Saya lahir di sebuah daerah pesisir di Sumatera, tepatnya di Pulau Bengkalis, salah satu pulau terluar negeri ini. Sebuah tempat yang tenang namun penuh tantangan, tempat di mana langit selalu terbuka lebar tetapi kehidupan terasa sempit bagi sebagian besar penduduknya.
Tepat 25 tahun lalu, saya dilahirkan dalam keluarga yang sangat sederhana. Dalam pepatah Melayu, kami hidup seperti ini: kais pagi makan pagi, kais petang makan petang. Ayah saya seorang buruh tani, ibu saya seorang ibu rumah tangga yang tangguh. Kami tidak pernah punya banyak, tetapi selalu ada cukup untuk bertahan.
Sebagai anak ketiga dari empat bersaudara, saya tahu sejak kecil bahwa kehidupan bukan tentang menunggu datangnya keberuntungan, tetapi tentang bagaimana kita berjuang. Sejak menamatkan bangku SD, saya sudah terbiasa bekerja menoreh pohon karet di lahan tetangga untuk mendapatkan uang jajan sendiri. Setiap pagi, saya bangun lebih awal untuk menoreh, karena sekolah saya masuk pukul 10.00 dan selesai pada pukul 17.00. Jadwal yang berbeda ini mengajarkan saya untuk memanfaatkan waktu sebaik mungkin, menyelesaikan pekerjaan sebelum berangkat sekolah, dan mengerjakan tugas sekolah di malam hari.
Namun di balik kerja keras itu, ada sebuah kalimat yang selalu menjadi pelita dalam hati saya. Kalimat itu datang dari ayah saya:
"Rajin-rajinlah belajar. Bapak tidak mau anak bapak seperti bapak."
Kata-kata itu sederhana, tetapi maknanya mendalam. Ayah tidak mengeluh atas hidupnya, tetapi ia menginginkan kehidupan yang lebih baik untuk anak-anaknya. Ia menginginkan saya melangkah lebih jauh, lebih tinggi, melampaui garis yang ia tempuh.

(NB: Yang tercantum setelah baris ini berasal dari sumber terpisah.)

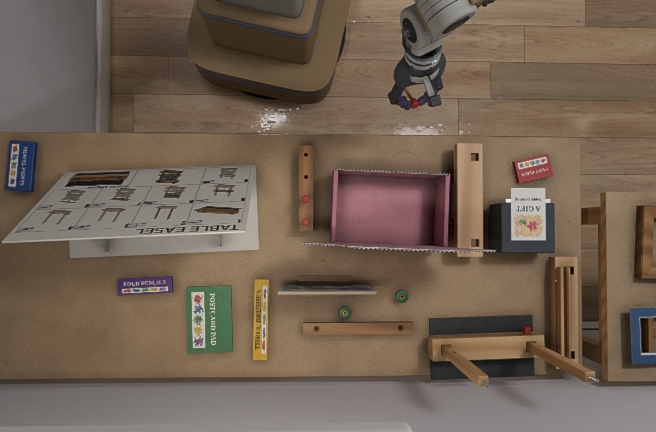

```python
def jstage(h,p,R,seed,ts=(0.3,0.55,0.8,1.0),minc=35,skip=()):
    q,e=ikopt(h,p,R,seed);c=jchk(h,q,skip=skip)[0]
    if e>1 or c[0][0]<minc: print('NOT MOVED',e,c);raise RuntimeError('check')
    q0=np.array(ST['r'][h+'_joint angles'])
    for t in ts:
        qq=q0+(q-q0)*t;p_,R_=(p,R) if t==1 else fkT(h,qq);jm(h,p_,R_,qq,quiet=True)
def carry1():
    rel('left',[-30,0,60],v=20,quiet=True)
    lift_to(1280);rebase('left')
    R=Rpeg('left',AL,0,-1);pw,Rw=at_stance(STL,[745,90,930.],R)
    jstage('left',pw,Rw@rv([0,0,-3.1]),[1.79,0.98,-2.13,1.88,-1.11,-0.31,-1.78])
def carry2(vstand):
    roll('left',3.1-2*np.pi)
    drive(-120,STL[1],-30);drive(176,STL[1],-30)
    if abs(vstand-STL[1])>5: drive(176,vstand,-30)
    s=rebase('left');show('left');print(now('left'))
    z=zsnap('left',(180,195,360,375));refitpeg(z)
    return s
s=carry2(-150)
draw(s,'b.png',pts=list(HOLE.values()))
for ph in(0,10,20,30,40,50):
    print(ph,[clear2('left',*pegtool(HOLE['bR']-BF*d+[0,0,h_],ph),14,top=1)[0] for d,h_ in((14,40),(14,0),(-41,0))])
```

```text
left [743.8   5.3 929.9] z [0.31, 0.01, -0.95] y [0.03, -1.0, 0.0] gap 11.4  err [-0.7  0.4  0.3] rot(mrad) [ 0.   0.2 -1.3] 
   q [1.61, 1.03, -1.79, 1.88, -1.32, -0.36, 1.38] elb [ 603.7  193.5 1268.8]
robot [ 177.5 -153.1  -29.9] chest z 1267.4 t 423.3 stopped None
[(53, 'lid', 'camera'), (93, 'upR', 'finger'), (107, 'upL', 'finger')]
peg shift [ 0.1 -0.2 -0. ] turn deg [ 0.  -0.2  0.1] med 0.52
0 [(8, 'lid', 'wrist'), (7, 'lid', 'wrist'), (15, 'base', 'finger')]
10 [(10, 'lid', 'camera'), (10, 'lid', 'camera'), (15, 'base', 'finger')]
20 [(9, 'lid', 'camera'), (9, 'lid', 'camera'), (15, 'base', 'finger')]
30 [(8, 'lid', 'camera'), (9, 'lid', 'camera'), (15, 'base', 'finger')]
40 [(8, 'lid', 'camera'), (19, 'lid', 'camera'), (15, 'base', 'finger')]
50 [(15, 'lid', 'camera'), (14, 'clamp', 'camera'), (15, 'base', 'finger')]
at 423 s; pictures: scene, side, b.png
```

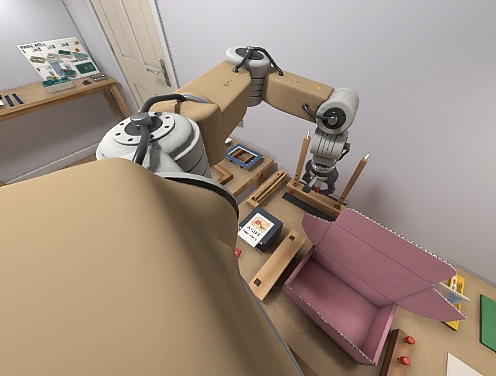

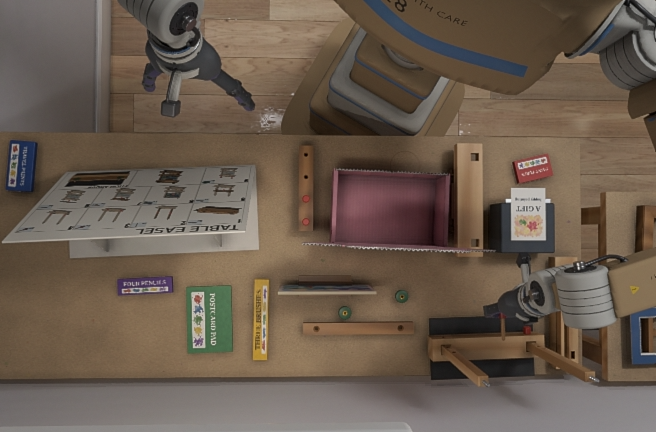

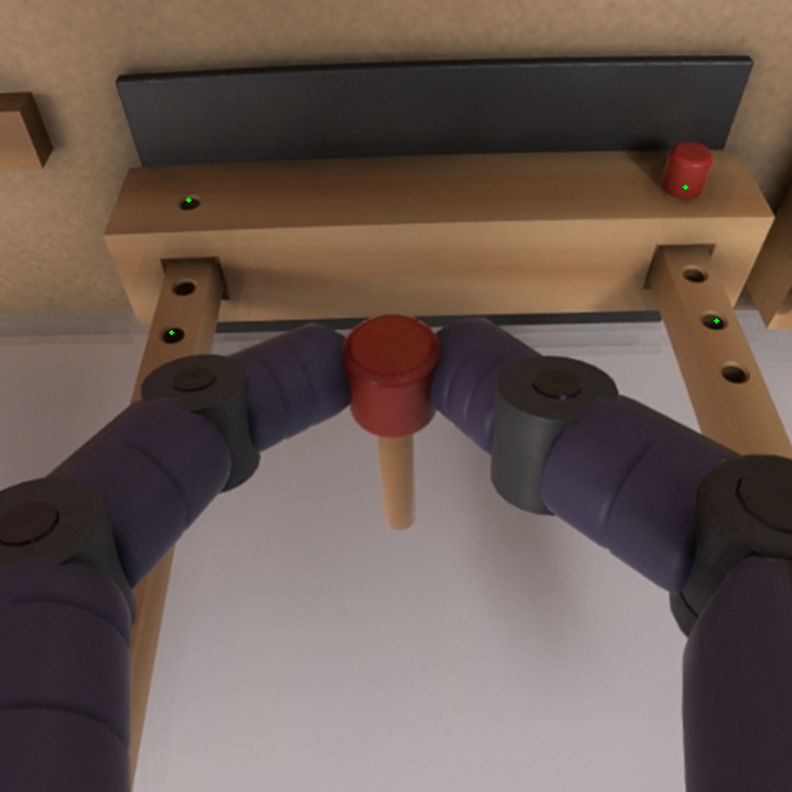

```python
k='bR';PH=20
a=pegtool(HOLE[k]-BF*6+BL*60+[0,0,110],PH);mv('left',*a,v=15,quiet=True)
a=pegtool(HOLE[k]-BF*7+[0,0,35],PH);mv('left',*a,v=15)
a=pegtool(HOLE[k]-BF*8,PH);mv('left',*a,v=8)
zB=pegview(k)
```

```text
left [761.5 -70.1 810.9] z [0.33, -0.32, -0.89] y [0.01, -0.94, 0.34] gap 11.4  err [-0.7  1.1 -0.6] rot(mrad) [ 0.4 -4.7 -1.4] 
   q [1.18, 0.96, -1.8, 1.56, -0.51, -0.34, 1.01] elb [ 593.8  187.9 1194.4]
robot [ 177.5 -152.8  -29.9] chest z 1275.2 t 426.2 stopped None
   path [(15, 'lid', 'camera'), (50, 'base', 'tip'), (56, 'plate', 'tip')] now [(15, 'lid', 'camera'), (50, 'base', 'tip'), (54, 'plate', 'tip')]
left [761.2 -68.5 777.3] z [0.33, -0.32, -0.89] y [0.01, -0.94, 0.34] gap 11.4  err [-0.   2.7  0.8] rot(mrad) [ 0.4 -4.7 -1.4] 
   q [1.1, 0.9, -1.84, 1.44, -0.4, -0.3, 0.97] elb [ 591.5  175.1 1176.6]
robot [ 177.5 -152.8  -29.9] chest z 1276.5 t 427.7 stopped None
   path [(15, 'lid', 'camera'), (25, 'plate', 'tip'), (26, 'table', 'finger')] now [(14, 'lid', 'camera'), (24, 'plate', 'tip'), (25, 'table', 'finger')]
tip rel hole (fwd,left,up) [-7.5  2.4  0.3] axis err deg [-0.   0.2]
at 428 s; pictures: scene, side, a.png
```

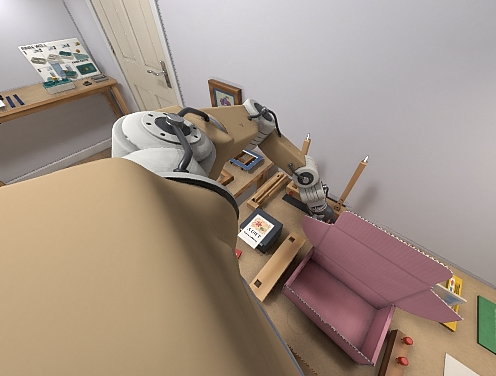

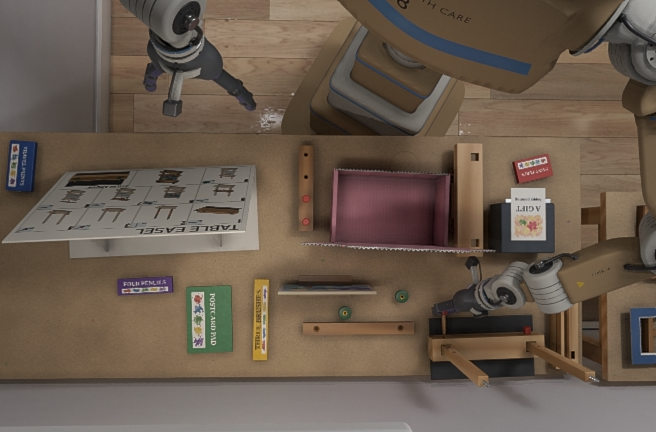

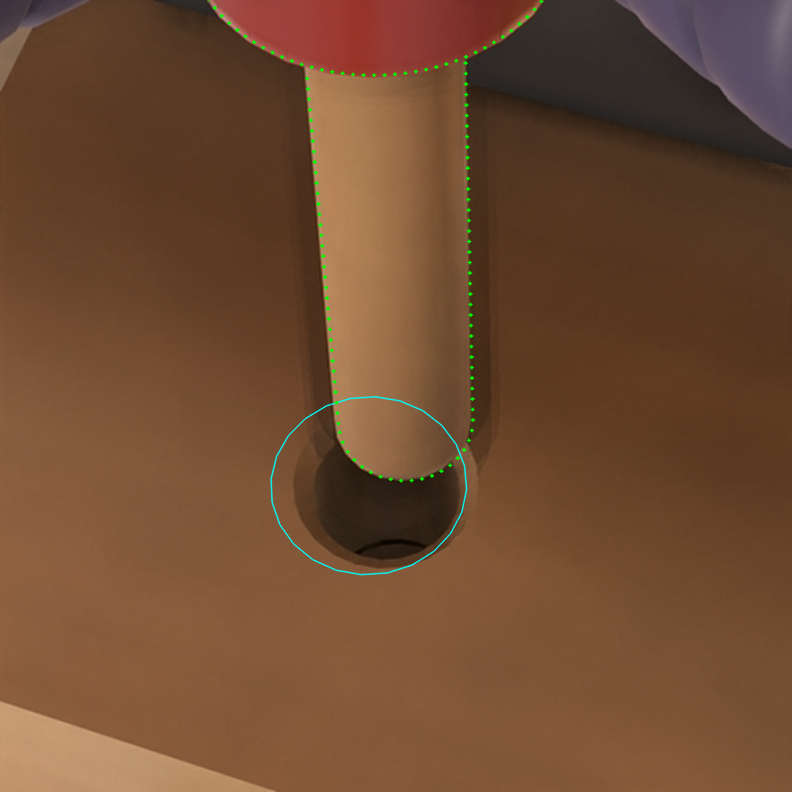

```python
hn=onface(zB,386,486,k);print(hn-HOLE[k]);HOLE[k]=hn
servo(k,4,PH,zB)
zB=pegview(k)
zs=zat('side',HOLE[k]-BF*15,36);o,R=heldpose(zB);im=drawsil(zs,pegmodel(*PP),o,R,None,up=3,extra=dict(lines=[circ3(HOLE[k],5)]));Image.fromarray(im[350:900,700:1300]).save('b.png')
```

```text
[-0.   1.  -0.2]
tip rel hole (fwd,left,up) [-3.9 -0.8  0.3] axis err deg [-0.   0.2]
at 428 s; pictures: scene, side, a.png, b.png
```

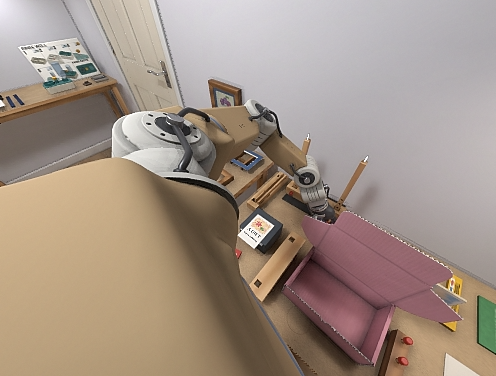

Sejak SMA, saya mulai menekuni dunia Musabaqah Tilawatil Qur'an (MTQ). Dunia ini penuh dengan tantangan, tetapi juga memberi saya peluang besar untuk berkembang. Setelah bertahun-tahun berlatih dan berkompetisi, akhirnya saya mencapai puncaknya pada tahun 2018, ketika berhasil meraih Juara 2 dalam ajang MTQ Nasional di Medan. Hadiah dan segala apresiasi yang saya dapatkan dari kemenangan tersebut tidak saya habiskan begitu saja. Saya kumpulkan sedikit demi sedikit hingga akhirnya membantu saya menyelesaikan pendidikan sarjana pada tahun 2021.

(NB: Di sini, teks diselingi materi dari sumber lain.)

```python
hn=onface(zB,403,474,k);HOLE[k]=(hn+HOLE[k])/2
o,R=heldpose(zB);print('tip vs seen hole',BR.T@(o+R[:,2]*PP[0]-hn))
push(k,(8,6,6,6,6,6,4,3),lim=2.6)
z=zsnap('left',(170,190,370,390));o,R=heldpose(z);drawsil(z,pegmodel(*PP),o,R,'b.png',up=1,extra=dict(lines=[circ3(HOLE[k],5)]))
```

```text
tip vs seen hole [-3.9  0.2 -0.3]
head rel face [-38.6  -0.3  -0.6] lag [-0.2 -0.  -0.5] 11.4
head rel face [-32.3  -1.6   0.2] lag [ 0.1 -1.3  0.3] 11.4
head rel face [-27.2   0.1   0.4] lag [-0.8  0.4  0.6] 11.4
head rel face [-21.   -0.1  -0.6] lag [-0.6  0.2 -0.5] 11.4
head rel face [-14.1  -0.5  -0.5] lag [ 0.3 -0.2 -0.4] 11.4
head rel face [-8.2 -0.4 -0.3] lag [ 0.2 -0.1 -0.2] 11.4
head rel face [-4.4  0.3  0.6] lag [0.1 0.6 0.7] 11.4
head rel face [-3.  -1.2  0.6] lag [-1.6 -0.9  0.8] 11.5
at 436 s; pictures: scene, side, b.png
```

Namun perjuangan belum selesai. Di akhir-akhir perjalanan menyelesaikan skripsi, saya mendapat panggilan kerja dari salah satu pesantren ternama di Sumatera Barat. Tawaran itu saya terima meskipun berat, karena impian saya sebenarnya adalah melanjutkan studi ke jenjang S2. Tetapi karena keterbatasan biaya, saya harus menunda mimpi tersebut.

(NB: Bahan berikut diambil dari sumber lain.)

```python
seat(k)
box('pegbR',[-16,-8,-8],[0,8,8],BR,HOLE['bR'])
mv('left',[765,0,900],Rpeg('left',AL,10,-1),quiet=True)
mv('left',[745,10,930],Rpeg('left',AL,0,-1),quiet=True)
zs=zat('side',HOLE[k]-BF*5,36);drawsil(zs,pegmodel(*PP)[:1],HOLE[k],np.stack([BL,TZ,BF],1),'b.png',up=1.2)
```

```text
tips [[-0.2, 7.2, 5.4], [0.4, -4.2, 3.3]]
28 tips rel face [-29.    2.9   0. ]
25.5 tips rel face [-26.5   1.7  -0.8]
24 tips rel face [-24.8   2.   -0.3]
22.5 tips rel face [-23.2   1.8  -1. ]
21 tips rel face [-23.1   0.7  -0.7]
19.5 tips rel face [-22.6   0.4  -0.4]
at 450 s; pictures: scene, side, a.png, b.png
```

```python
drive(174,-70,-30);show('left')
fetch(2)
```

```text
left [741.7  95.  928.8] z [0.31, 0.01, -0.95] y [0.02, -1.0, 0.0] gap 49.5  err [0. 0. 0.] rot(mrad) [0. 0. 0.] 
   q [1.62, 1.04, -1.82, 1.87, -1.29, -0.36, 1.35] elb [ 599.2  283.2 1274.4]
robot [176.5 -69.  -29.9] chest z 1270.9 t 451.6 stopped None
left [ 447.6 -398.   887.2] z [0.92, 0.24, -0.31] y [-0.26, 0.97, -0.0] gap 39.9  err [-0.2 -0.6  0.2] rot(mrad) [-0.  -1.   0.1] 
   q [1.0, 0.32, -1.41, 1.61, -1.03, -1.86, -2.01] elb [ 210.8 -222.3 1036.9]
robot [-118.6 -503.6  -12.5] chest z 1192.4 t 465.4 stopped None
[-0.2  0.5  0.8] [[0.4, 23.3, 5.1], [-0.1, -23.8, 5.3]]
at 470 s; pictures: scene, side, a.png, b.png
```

Setelah 2,5 tahun mengabdikan diri di pesantren tersebut, saya mencoba peruntungan dengan mendaftar beasiswa LPDP yang berkolaborasi dengan Kementerian Agama, yang dikenal sebagai program BIB-Kemenag pada tahun 2023. Prosesnya tidak mudah, tetapi keyakinan bahwa pendidikan adalah jalan terbaik untuk masa depan membuat saya terus melangkah. Alhamdulillah, berkat doa dan kerja keras, saya berhasil memperoleh beasiswa tersebut. Kini, saya melanjutkan studi S2 di kampus ternama dengan program studi Pendidikan Bahasa Arab terbaik nomor 1 di Indonesia.
Setiap tahap dalam hidup, baik suka maupun duka, adalah bagian dari perjalanan untuk menjadi pribadi yang lebih baik. Sisa-sisa mental dari kehidupan masa kecil saya di Bengkalis---kerja keras, ketangguhan, dan tekad---selalu menjadi bekal untuk melangkah lebih jauh.
Kisah ini bukan hanya tentang saya, tetapi tentang harapan. Bahwa siapa pun, di mana pun, dengan latar belakang apa pun, bisa bermimpi besar dan mewujudkannya dengan kerja keras dan doa. Pulau kecil itu mungkin telah saya tinggalkan, tetapi nilai-nilainya akan terus saya bawa ke mana pun saya melangkah.